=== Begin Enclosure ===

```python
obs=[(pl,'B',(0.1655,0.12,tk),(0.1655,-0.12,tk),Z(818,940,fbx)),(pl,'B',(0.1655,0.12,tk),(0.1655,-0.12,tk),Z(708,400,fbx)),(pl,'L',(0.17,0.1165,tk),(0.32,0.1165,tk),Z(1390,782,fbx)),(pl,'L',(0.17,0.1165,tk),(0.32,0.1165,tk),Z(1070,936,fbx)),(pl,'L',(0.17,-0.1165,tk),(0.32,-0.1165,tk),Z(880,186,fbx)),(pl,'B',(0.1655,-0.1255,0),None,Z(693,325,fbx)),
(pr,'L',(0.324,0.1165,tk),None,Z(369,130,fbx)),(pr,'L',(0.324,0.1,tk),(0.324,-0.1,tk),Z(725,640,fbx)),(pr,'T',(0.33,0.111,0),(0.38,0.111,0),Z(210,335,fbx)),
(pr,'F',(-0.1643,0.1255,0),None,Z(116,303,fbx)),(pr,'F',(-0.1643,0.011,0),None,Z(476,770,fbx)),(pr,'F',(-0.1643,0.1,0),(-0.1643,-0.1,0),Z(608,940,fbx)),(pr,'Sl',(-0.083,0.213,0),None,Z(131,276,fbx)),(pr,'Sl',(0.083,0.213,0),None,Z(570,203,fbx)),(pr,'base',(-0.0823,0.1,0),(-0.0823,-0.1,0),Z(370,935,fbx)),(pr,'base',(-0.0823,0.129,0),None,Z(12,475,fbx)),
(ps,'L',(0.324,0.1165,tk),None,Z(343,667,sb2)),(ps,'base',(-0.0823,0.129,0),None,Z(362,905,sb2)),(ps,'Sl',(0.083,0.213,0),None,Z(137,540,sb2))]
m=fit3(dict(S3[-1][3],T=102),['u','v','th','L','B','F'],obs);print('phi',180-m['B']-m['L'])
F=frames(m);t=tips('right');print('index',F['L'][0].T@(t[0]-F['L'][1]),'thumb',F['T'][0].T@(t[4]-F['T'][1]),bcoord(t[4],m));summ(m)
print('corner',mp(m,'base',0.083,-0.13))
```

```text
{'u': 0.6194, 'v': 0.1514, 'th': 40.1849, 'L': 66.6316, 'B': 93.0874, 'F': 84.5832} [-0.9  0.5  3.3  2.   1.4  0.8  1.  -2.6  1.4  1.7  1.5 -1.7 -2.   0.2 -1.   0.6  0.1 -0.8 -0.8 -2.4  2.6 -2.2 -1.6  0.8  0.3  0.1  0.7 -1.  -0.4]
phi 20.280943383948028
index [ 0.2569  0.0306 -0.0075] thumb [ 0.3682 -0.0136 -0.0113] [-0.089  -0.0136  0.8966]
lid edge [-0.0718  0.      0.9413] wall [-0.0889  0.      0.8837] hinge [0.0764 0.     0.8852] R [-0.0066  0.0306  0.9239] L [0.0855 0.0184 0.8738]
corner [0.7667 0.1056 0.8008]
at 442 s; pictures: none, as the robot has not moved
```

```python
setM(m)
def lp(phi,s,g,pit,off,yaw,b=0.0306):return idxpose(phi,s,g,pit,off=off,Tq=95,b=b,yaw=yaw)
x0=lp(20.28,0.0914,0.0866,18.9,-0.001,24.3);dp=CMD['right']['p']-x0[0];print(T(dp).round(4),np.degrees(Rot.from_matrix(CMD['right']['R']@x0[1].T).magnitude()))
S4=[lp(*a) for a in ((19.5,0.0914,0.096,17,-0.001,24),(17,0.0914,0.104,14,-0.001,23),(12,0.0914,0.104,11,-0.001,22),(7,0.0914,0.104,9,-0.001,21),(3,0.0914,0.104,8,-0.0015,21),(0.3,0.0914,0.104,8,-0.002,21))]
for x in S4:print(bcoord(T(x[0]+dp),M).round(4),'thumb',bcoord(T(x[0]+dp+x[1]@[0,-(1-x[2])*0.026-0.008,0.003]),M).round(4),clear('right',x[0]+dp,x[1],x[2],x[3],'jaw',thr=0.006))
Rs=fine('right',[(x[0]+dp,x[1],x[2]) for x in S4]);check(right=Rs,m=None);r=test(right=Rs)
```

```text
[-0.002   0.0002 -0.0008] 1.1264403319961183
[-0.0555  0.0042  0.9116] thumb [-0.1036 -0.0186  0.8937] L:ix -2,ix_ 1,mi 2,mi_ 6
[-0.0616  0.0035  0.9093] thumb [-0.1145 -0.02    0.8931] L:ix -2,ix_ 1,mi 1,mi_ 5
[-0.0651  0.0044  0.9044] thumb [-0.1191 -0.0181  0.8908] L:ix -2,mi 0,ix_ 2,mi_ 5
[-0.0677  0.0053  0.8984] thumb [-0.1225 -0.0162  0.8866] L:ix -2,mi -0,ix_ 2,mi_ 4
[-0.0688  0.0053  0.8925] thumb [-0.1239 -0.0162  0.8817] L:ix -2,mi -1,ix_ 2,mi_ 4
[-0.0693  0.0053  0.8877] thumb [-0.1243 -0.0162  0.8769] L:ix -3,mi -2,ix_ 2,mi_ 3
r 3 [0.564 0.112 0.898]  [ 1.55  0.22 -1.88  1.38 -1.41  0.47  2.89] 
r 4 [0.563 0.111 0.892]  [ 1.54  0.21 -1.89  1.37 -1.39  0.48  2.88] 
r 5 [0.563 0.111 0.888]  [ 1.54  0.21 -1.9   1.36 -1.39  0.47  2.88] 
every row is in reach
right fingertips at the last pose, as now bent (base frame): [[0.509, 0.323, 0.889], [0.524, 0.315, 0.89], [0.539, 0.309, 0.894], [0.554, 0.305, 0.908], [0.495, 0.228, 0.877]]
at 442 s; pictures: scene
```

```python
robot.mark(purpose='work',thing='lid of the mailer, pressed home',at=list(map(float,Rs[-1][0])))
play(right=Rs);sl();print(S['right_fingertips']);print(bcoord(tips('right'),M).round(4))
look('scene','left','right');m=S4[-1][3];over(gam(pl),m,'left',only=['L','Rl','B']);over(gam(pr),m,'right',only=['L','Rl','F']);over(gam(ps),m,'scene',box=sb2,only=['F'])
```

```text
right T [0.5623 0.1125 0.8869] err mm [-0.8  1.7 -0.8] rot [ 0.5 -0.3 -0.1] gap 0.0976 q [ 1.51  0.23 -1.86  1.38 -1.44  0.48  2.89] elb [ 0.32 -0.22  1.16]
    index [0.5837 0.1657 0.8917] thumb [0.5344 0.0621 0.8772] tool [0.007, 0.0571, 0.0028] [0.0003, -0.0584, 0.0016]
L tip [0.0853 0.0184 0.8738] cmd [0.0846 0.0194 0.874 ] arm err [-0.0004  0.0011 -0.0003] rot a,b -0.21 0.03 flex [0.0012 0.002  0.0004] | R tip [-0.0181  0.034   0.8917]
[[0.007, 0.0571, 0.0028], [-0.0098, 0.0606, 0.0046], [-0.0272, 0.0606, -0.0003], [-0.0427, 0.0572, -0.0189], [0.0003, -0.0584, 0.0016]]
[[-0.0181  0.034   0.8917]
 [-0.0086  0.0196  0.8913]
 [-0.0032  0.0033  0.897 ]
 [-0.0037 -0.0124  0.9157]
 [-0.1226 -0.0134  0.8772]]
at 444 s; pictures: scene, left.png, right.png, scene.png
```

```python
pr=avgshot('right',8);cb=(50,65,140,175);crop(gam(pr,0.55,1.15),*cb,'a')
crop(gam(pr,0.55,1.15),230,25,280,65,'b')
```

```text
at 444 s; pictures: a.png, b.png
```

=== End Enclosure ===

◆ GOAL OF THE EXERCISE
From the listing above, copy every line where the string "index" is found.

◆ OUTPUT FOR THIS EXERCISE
F=frames(m);t=tips('right');print('index',F['L'][0].T@(t[0]-F['L'][1]),'thumb',F['T'][0].T@(t[4]-F['T'][1]),bcoord(t[4],m));summ(m)
index [ 0.2569  0.0306 -0.0075] thumb [ 0.3682 -0.0136 -0.0113] [-0.089  -0.0136  0.8966]
    index [0.5837 0.1657 0.8917] thumb [0.5344 0.0621 0.8772] tool [0.007, 0.0571, 0.0028] [0.0003, -0.0584, 0.0016]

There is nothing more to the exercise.